Sigue haciendo el calor, como si fuera verano.

Casi nada ha cambiado

anna-cruzHace muchos años, cuando llegué al mejor país del mundo, anduve buscando un manual de uso para cogerle el tranquillo. Todo país tienen uno. A veces en forma de sesudos tratados filosóficos, otras como amenos libritos que reflejan los principios elementales de la idiosincrasia. Una muy buena Amiga me recomendó un clásico: El español y los siete pecados capitales de Fernando Diaz-Plaja.

Lo leí con cierta precaución aunque sin pausa. Había sido escrito en los sesenta, y tomar al pie de la letra sus conclusiones podía llevarme a error. Era una ejercicio de autocrítica para una sociedad no acostumbrada a mirarse en el espejo y que arrastraba -a veces pienso que aún arrastra- un complejo colectivo de inferioridad que transmite de generación en generación. La cosa está en que a pesar de ello, vendió más de un millón de ejemplares.

Pero no quería hablar del libro -eso para otra nota- sino de mi error. De cómo me equivoqué al partir del principio de que podría tratarse de un desfase generacional, que la España actual no era así y de cómo fui descubriendo en el día a día lo poco que las cosas habían cambiado. También fue un viaje de descubrimiento ya que fui entendiendo cómo muchos de estos rasgos eran también válidos para la América antes española. No juzgo ahora si buenos o malos, sólo válidos.

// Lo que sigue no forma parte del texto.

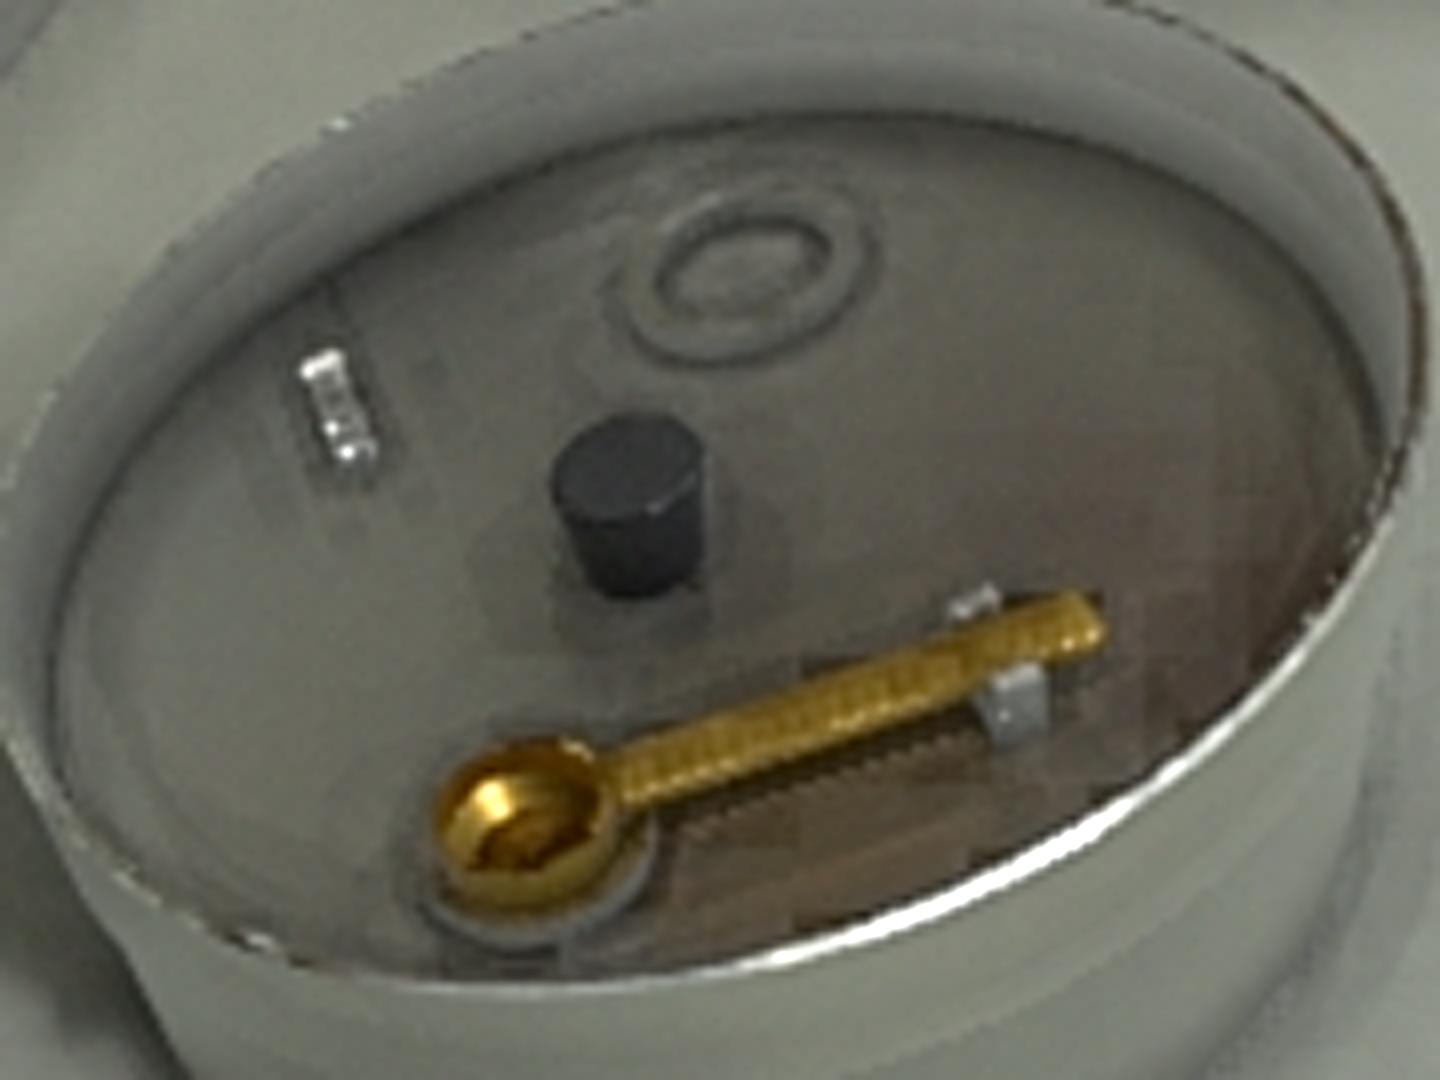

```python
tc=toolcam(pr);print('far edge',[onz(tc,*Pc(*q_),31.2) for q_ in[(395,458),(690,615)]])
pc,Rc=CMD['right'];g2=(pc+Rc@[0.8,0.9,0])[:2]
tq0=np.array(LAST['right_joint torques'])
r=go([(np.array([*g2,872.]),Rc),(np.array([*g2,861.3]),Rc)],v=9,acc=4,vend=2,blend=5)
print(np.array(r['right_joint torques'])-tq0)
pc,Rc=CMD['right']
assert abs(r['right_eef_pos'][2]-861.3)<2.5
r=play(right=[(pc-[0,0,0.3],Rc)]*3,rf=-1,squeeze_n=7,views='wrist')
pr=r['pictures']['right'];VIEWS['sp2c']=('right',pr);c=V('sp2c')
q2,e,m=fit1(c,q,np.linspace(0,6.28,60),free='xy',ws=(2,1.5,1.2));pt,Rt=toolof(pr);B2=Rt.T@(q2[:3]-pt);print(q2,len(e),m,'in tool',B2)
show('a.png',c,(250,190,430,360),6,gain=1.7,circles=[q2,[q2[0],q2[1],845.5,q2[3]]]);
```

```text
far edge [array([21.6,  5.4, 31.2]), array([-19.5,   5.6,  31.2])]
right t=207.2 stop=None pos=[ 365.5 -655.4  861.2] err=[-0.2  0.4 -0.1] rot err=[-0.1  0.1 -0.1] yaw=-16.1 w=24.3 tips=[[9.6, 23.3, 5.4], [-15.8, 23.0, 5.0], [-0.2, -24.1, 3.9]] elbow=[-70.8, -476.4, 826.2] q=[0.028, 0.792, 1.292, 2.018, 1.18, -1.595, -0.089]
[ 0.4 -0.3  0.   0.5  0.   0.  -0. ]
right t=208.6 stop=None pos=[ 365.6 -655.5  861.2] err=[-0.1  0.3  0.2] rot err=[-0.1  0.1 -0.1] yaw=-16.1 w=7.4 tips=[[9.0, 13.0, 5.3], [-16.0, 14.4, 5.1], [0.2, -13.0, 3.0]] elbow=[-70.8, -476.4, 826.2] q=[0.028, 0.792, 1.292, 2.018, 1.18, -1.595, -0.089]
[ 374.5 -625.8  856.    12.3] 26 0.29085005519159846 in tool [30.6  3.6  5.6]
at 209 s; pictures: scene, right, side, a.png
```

Pongamos, por ejemplo, uno de los rasgos más palpables: Hay un pasaje en el que Diaz-Plaja analiza la imposibilidad del español medio de elogiar a nadie en términos absolutos. Decía algo así como que jamás escucharás a un español decir, simplemente, que alguien hace algo de forma excepcional o que es muy bueno en su trabajo; siempre necesitará compensar con un insulto, aunque sea velado, o con frases que demuestren el esfuerzo que implica elogiar al otro, cosa que se demuestra en la típica frase de apertura: Hay que reconocer que… Pues hoy, y perdonad por la referencia a la actualidad, me he topado en El País con un emocionado artículo de Amaya Valdemoro (la más grande de las jugadores de baloncesto de la historia de España) en el que elogia y agradece la magnífica actuación de una jugadora de la selección nacional de baloncesto, Anna Cruz, que en un partido con tintes épicos sumó una canasta in extremis para clasificar a España a las semifinales de las Olimpiadas de Río 2016.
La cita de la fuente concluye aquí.